Терпение у Шмеля явно истощилось до последних капель.

— Эй, только не вздумай вплавь сигать! Потерпи еще чуток, скоро уже доберемся, — попытался образумить друга Томил. Но тот отмахнулся:

— Причалим с другой стороны города, топать оттуда полчаса, если не вызовут меня сразу к Рогволоду, у него до ночи застрянем, раньше утра не вырвемся. Нет уж, лучше я хоть вплавь, но напрямки! — решился Богдан.

И даже начал перелезать через борт, ногу перекинул, когда услышал свист со стороны:

— Хей, христиане! Помочь чем-то, ась?

— Кто тут христиане, а кто и нет! — с ярким акцентом огрызнулся с кормы подуставший владелец суденышка, басурманин, уроженец Бурого ханства.

— Вы в Новый Город, вестимо? — легко догадался доброжелатель в плоскодонке.

Томил распознал в коренастом мужичке с короткой чернявой бородой представителя болотного народа язычников. Что само по себе было уже странно — обычно «поганцы» на простор Матушки старались не выплывать, рыбачили в тихих водах Сватьинки и Куманька. Они справедливо опасались одним своим видом вызвать злость у жителей города. Лучникам на крепостных стенах не требовалось дополнительного указа начальства, чтобы обстрелять нехристей, когда рыбаки неосмотрительно близко подходили к правому берегу. Если лодок была не одна, с башен палили из пищалей картечью — попадали редко, зато грохотом не только уток распугивали, но весь город на уши поднимали.

А теперь «поганец» вольно катается на плоскодонке прямо по стрежню! Да не он один такой смелый. Томил огляделся по сторонам с удивлением: чуть подальше впереди, ближе к городу, Матушка была сплошь усеяна лодками и лодчонками язычников. Небывалое дело! Неужто Рогволод в отсутствии своего советника сумел взяться за ум и помирил два соседствующих народа между собой? Томил хотел бы поверить в эту догадку, да умом понимал, что в действительности слишком ничтожна вероятность такого чуда. И всё же лодчонки сновали от берега до берега, груженые по самые борта, деловитые, скорые.
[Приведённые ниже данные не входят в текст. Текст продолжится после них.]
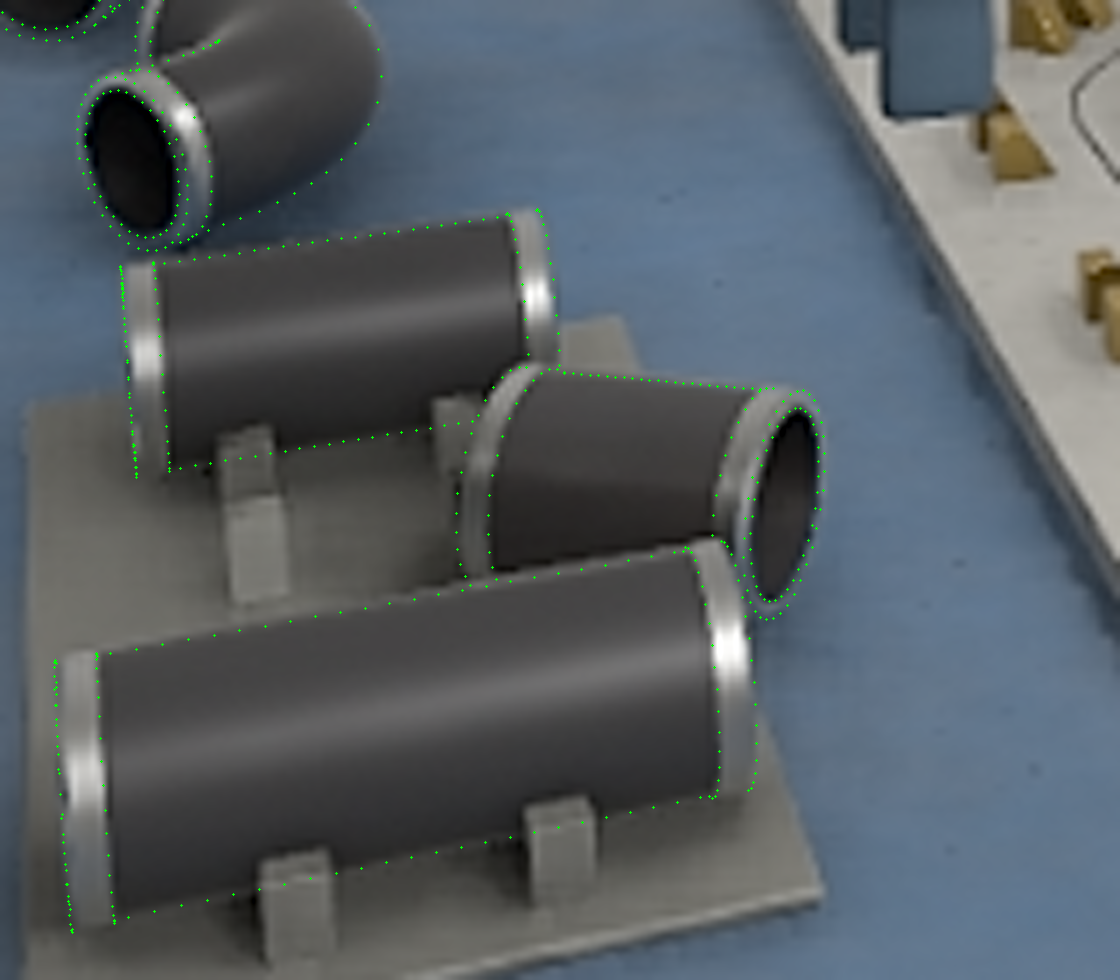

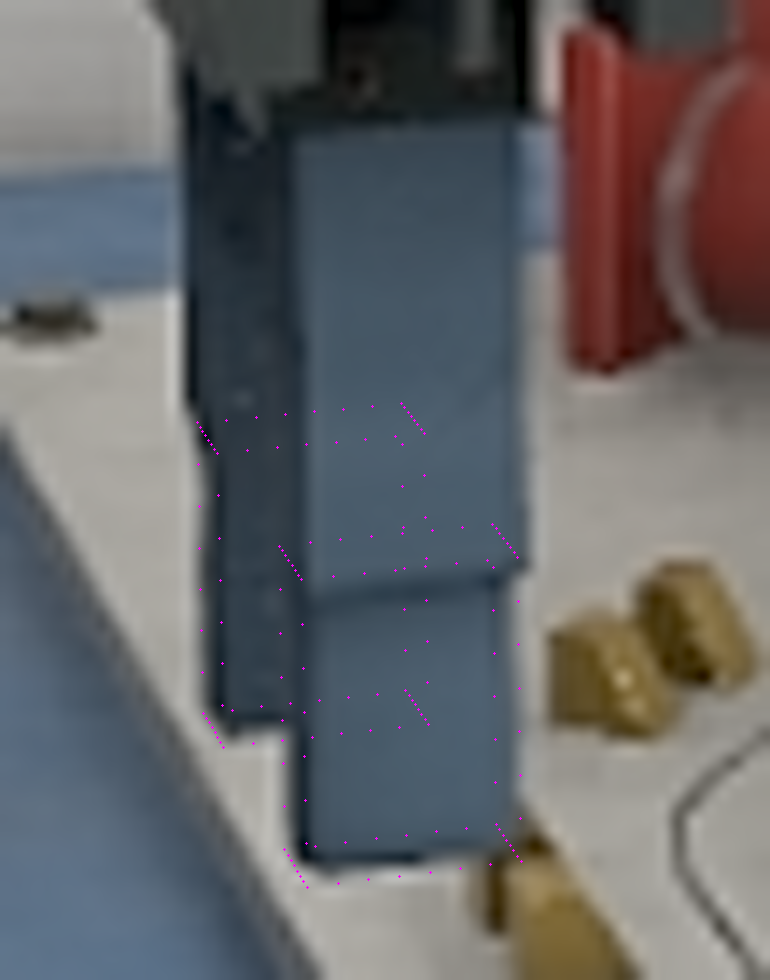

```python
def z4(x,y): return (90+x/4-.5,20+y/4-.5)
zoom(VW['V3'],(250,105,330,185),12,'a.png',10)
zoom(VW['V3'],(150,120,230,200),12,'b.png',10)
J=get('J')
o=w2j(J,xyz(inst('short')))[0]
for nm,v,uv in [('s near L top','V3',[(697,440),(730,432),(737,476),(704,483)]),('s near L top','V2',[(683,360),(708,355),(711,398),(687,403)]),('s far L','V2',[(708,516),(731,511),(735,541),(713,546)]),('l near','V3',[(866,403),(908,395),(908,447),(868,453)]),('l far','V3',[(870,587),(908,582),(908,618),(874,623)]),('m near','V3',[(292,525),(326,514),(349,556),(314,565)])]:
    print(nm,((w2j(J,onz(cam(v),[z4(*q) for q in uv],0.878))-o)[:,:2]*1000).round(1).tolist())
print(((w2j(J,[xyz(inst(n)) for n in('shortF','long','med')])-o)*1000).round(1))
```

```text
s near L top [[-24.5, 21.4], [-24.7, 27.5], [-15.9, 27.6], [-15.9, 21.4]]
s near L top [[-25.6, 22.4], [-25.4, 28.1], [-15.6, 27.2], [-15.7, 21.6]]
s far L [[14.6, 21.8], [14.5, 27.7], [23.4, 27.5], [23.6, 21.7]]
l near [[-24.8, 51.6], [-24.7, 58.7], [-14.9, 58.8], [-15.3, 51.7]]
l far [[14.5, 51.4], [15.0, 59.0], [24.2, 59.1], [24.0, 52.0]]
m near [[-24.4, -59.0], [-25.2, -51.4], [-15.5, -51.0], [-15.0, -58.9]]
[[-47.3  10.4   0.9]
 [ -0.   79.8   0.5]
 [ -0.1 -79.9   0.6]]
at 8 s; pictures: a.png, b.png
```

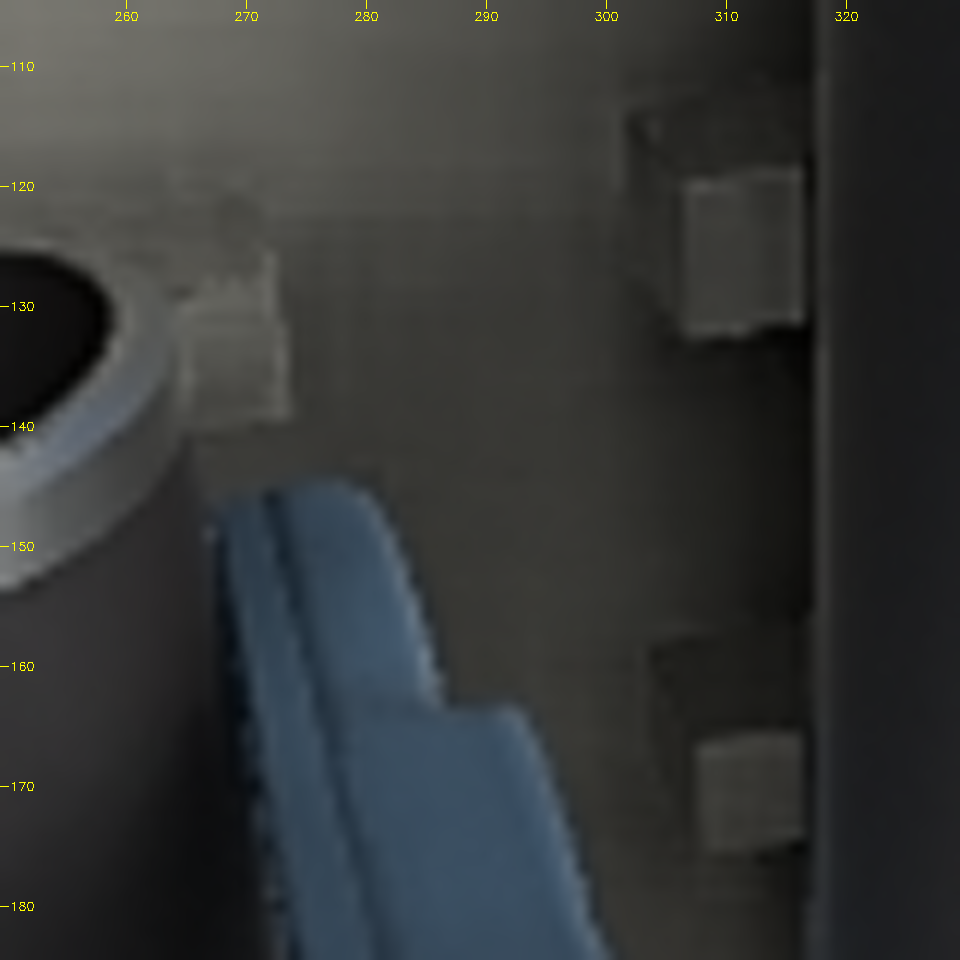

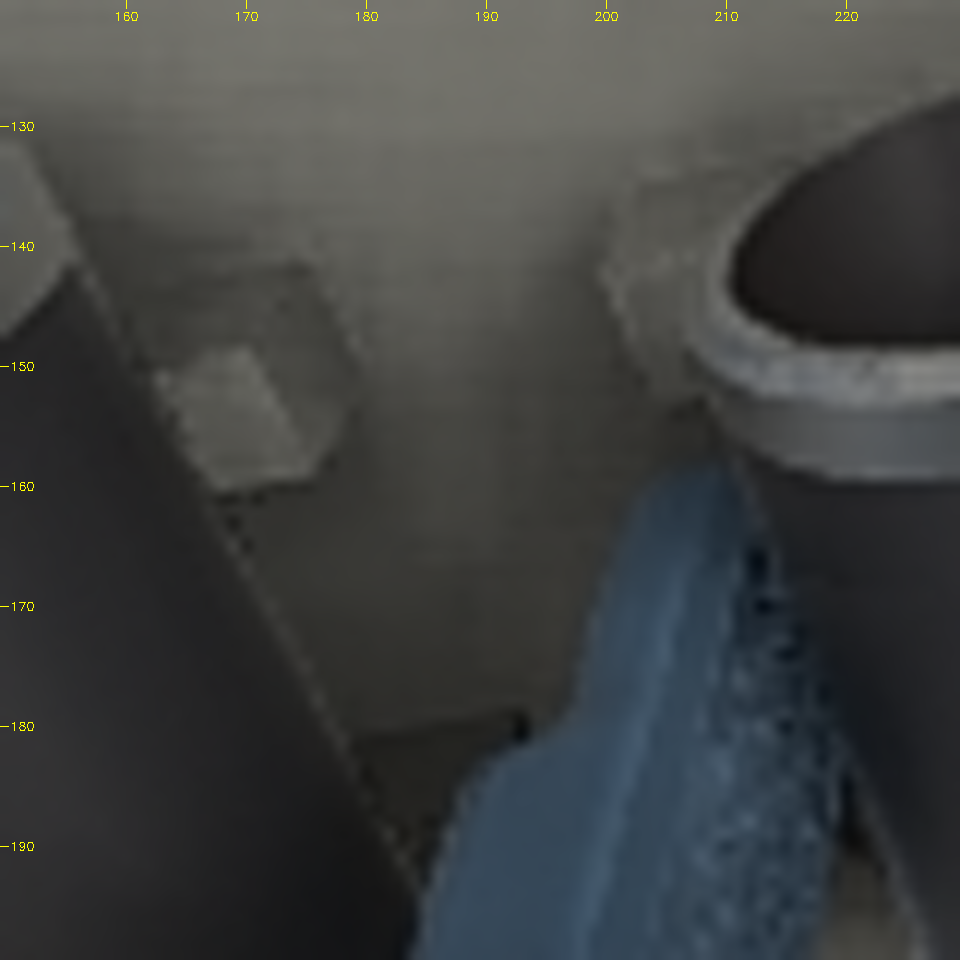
— Ты на берег лучше не сходи, — между тем болотный житель предупредил басурманина. — Лесной бог город проклял! Коли пристанешь, то назад не отчалишь. Так и застрянешь там навсегда, пока тебя гнус заживо не сожрёт. Так-то!

— Брешешь? — справедливо усомнился хозяин судёнышка. Однако сделал знак своей команде приспустить парус.

— Ну, рискни, ежели не веришь, — усмехнулся «поганец». Кивнул на показавшиеся поверх древесных крон дозорные башни, крепостные стены и макушку колокольни. — Видишь тучу над крышами?

— Не слепой, вижу. Пожар? — предположил басурманин.

— В набат же не звонят, — подсказал язычник. — Не поверишь, но дыма там лишь половина. Там, где погуще, то мошкара и гнус. У них там небо черное, будто ночью! Костры жгут на улицах, заборы разбирают на доски, и всё равно не помогает.

— Что ж ты так об этом весело рассказываешь? — вмешался Томил, не выдержал.

— Так все комары и оводы из наших мест сюда прилетели, а у нас не жужжит никто! — скрипуче рассмеялся язычник, раскачивая свою плоскодонку. — Городские по воле лесного царя за околицу выйти не смеют, дров у них нету, еда заканчивается. По нам из пушечек больше не палят, куда там! Слезно умолили помочь — помогаем вот теперь. Кто хвороста с нашего берега привезет, кто яиц лукошко, кто уток настреляет — тоже на продажу сгодится! Вот и помирились с соседушками! — он снова довольно расхохотался. — Наш народ лесного бога всегда чтил, потому теперь нам прибыль и свобода, а городским волдыри и узилище!

Богдан и Томил переглянулись, не ожидали они такое застать по возвращении.

— Ну так что, кого-то перевезти на берег? — предложил язычник. — Дорого не спрошу. Только назад не выберетесь даже за золото, коли передумаете, ха-ха!..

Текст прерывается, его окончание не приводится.